ニューヨークには、「deadass(デッドアス)」から「madbrick(マッドブリック)」に至るまで、常に独自の言葉が存在してきた。しかし、この街で最近検索されているスラング(俗語)は少し様子が異なるようだ。地元情報サイトのシークレットNYCが8月18日、Google検索の調査の結果とそれぞれのスラングの意味を紹介した。

スラングの歴史は長いが、SNSの登場により、新しい言葉や意味が広まるスピードはさらに加速した。写真はイメージ(photo: Unsplash / robin_rednine)
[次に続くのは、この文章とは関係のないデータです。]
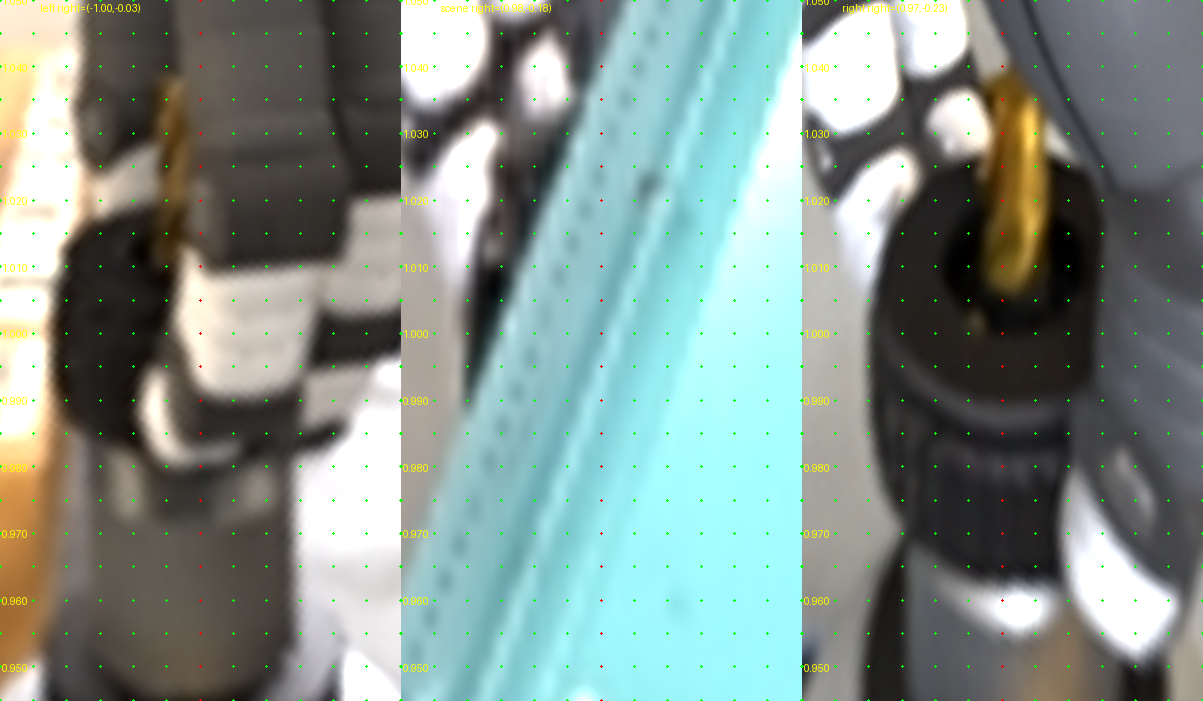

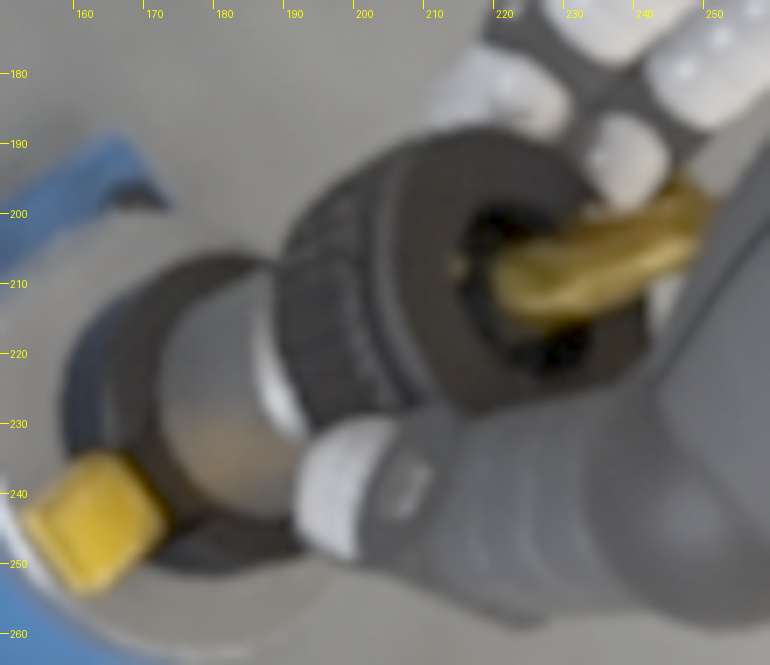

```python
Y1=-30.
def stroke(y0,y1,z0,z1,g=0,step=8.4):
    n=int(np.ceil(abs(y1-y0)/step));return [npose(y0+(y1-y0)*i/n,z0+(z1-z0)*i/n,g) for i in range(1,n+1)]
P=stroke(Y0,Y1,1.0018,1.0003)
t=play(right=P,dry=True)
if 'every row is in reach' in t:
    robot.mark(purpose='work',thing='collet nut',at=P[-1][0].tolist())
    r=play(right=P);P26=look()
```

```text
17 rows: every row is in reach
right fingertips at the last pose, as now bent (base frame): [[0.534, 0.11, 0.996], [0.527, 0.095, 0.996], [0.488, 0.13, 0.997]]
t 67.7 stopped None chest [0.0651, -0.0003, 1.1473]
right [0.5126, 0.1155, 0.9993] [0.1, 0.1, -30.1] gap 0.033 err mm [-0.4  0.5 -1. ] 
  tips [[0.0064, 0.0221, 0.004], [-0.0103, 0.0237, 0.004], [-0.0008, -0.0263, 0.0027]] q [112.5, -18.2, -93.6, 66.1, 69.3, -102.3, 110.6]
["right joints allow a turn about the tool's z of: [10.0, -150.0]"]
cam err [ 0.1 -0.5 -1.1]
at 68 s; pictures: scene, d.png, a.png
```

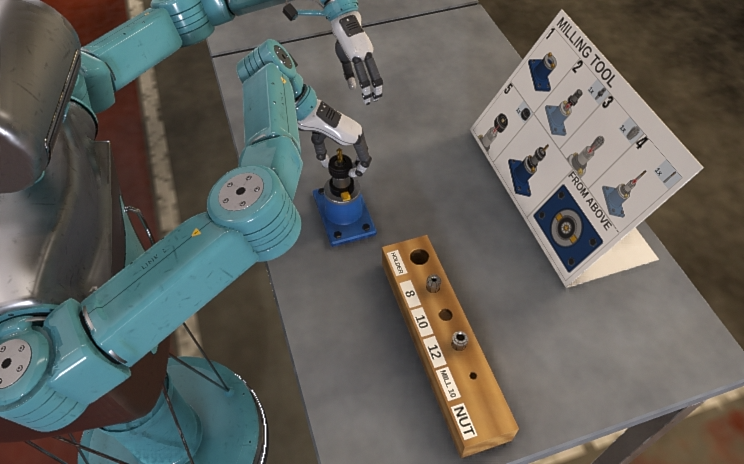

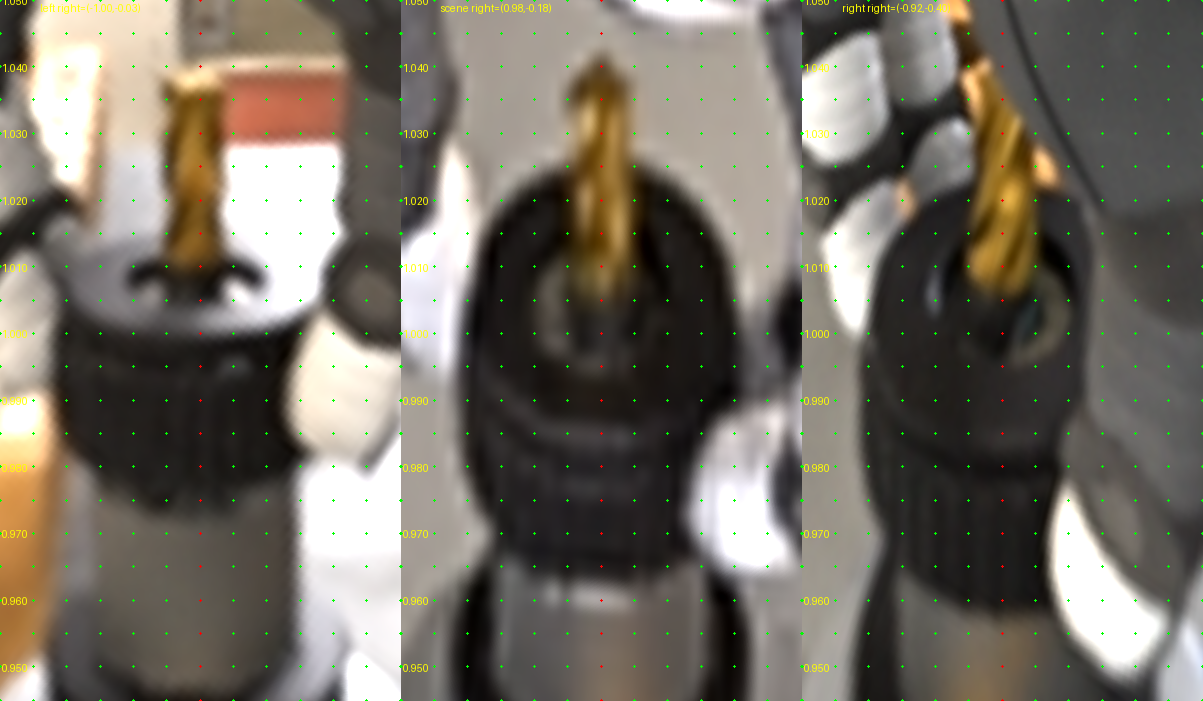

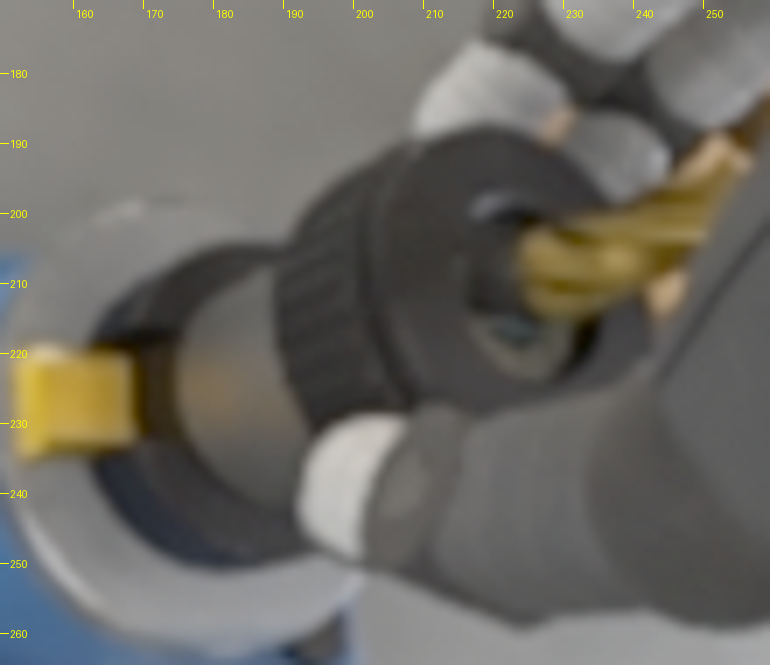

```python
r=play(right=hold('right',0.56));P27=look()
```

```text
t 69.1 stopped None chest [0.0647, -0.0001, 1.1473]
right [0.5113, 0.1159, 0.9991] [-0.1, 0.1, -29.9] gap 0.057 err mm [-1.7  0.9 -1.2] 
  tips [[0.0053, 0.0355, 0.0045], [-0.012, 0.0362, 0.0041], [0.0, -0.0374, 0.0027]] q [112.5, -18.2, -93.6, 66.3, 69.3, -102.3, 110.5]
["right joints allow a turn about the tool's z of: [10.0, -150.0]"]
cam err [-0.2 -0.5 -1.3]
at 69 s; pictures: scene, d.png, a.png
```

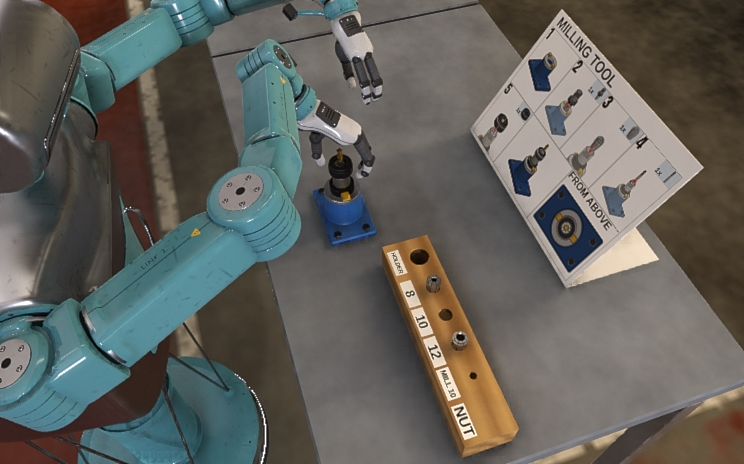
調査によると、「chud」がニューヨークで最も検索されたスラングの1位にランクイン。その後に「larping」「bird」「chopped」「unc」が続いた。これらの言葉は、侮蔑語から恋愛用語、さらにはネット上で年上の人を指す際に一般的に使われる表現まで、多岐にわたっている。それぞれのスラングの意味は?

chud(チャド)

「Chud」は一般的に、愚かで、嫌味で、不快な人物、特にトロールと見なされたり、総じて好まれない人物を指す際に使われる。

 larping(ラーピング)

「ラーピング」と聞くと、実写ロールプレイング(LARP)を連想するかもしれないが、今日のスラングとして使われる際、人々が必ずしもそれを指しているわけではない。オンラインスラングで「larping」とは、自分ではない誰かになりすましたり、特定のライフスタイルやペルソナを装ったりすることを指す場合がある。

bird(バード)

ニューヨークのにぎやかなハトの群れとは異なり、スラングで、「Bird」は、恋愛関係において愚かな振る舞いをする人を指すこともある。ただし、それは文脈によって異なる。とはいえ、この街のハトたちの恋愛事情にも、浮き沈みがあるのかもしれない。

chopped(チョップト)

人を形容するスラングとして使われる場合、「chopped」は一般的に「魅力のない」という意味になる。

unc(アンク)

誰かがあなたを「unc(アンク)」と呼んだ場合、おそらく実際の叔父のことではないだろう。このスラングは一般的に、年上だと見なされる人を指すのに使われ、多くの場合、からかうような、あるいは軽蔑的なニュアンスを伴う。

常に変化するNYのスラング

マジに?ガチで?の「deadass」、イラつく、パニくるの「buggin’(バギン)」、ものすごく寒いの「madbrick」、ちょっとしたトラブルや故障の「glitch(グリッチ)」など、ニューヨークが独自の言語と関わるのはこれが初めてではない。“旬”とされるスラングでも数年後には全く聞き慣れないものになっているかもしれないし、会話の中心だった言葉があっという間に消えてしまうこともある。だが、ニューヨーカーたちが今何に興味を持っているかを映し出すスナップショットの一つであることは間違いないようだ。